Watson Wyatt’s 2008/2009 Work Report really dug into this, finding:
“When employees are highly engaged, their companies enjoy 26 per cent higher employee productivity, have lower turnover risk and are more likely to attract top talent. Their companies have also earned 13 per cent greater total returns to shareholders over the last five years.
“According to the survey findings, highly engaged employees are twice as likely as their less engaged peers to be top performers. They also miss 20 per cent fewer days of work and three-quarters of them exceed or far exceed expectations in their most recent performance review. Additionally, highly engaged workers tend to be more supportive of organizational change initiatives and resilient in the face of change.”
Three strong take-aways from the Watson Wyatt research are:
1) Communicate New Directions – The research reiterates our best practice recommendation to clearly communicate changed strategic objectives or company plans and “directly connect employees to the purpose of the organization.” We’ve found the best way to accomplish both is through a strategic recognition program that ties frequent and timely employee recognition directly to strategic objectives and company values. In this way you not only communicate strategic objectives to employees, but you show them how their specific actions help accomplish those objectives.

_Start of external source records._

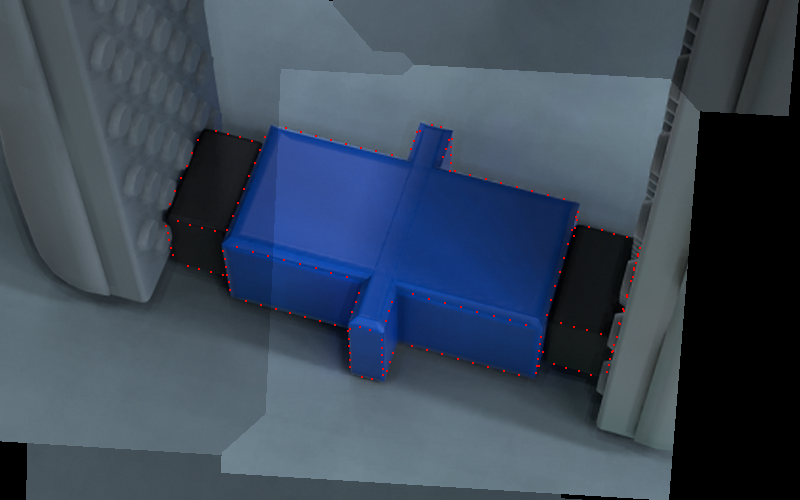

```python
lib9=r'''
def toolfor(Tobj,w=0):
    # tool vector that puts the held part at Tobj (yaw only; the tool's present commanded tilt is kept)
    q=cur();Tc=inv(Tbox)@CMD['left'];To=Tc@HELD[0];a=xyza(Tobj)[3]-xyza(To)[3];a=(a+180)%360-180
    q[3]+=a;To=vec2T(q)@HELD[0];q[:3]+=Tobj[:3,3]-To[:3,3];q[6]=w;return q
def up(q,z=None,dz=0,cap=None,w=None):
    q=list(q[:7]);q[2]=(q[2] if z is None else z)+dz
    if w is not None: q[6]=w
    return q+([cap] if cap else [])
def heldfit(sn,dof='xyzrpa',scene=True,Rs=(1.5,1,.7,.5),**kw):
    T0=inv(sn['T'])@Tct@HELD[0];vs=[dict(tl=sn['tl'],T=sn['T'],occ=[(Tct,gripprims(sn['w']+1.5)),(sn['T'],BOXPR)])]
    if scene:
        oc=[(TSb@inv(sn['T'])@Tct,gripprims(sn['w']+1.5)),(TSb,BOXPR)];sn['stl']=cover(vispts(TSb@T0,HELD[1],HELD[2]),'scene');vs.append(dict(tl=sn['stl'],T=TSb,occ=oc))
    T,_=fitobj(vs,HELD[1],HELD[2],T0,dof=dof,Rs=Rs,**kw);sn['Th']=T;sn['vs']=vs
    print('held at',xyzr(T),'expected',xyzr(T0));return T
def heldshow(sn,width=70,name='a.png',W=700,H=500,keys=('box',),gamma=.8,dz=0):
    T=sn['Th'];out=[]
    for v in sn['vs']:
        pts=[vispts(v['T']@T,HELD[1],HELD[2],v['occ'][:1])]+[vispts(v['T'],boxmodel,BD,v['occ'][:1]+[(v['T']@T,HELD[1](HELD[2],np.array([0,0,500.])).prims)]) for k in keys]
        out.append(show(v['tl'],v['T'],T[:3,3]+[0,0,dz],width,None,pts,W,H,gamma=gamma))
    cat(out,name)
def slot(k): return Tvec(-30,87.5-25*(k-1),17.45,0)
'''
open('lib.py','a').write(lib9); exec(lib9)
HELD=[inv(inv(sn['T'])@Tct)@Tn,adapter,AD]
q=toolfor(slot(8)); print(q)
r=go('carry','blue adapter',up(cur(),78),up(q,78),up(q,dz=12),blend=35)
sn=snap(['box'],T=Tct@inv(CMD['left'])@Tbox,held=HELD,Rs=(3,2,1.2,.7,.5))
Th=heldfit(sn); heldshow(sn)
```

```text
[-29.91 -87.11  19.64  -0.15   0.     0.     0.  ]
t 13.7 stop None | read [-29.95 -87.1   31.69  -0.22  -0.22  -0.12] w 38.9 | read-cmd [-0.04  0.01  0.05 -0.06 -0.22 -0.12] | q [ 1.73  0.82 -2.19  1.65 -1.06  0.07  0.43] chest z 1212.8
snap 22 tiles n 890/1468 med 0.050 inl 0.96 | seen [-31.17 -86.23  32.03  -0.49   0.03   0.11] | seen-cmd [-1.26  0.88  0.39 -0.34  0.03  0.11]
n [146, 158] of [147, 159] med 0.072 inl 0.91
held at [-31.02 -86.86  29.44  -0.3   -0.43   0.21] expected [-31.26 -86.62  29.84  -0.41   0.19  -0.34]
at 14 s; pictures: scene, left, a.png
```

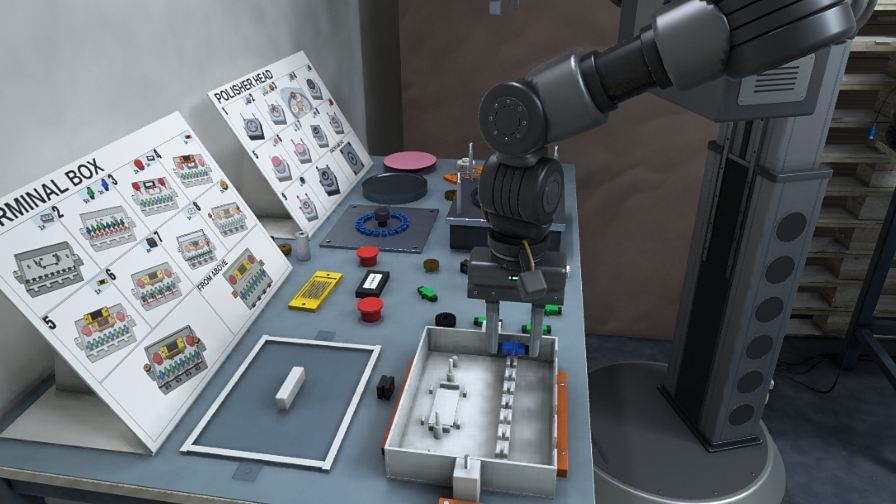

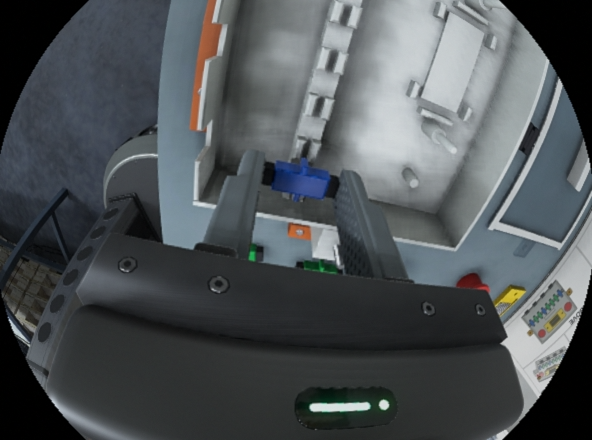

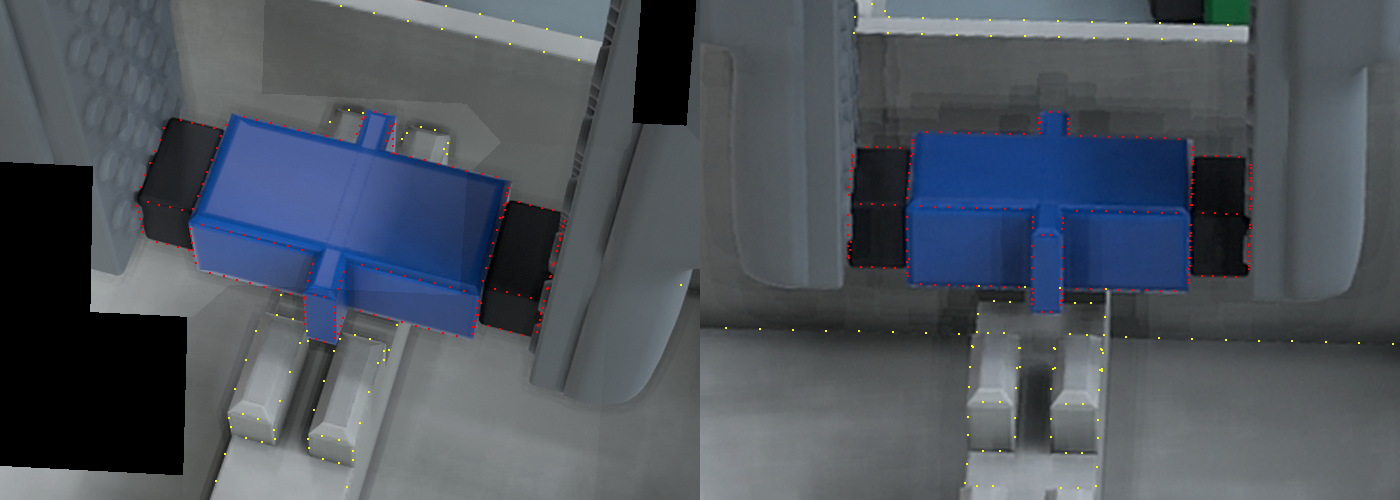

2) Recognize and Reward Equitably – “Employees who indicate their organization effectively delivers on the employment deal are 20 times as likely to be highly engaged and 50 per cent more likely to be top performers.” Your employees know you could not meet your goals without them and their efforts. Acknowledge that simple fact. Tell them “thank you.” Reward them appropriately, even in lean times. As long as awards are equitable across recipients, reduced values will be accepted.
3) Include the Middle Tier – Another best practice is to offer all the opportunity to participate. Watson Wyatt calls this “investing in the core” (60% of the typical workforce). Why is this important? I can’t put it better than Watson Wyatt’s researchers: “Highly engaged employees are already working at or near their peak but are often limited by their less engaged co-workers. Focusing on engaging core contributors can improve both groups’ productivity.”
Have your strategic objectives changed due to the recession? How are you communicating those changes? Are you confident all employees “get it” and are working together as productively as possible to achieve them? What are you doing proactively to encourage that? Do you agree with Watson Wyatt’s findings?